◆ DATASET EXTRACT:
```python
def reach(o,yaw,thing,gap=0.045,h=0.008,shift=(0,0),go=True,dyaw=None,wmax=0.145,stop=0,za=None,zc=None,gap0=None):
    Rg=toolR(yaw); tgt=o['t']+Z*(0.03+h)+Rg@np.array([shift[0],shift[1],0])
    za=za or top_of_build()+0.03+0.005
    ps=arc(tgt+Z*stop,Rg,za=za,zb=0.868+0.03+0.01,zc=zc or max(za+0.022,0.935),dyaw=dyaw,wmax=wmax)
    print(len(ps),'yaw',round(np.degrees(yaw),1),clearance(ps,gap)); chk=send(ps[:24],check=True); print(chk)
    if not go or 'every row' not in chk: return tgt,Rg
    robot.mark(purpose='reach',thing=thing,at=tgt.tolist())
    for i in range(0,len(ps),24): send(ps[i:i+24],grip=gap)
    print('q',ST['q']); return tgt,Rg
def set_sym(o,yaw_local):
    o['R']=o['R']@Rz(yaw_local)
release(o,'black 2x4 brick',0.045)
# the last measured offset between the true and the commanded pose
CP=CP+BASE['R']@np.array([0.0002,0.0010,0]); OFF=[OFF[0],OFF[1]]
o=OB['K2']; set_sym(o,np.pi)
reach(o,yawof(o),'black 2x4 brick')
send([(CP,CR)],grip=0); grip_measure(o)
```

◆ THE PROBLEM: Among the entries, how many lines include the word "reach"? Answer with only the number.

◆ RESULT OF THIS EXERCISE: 3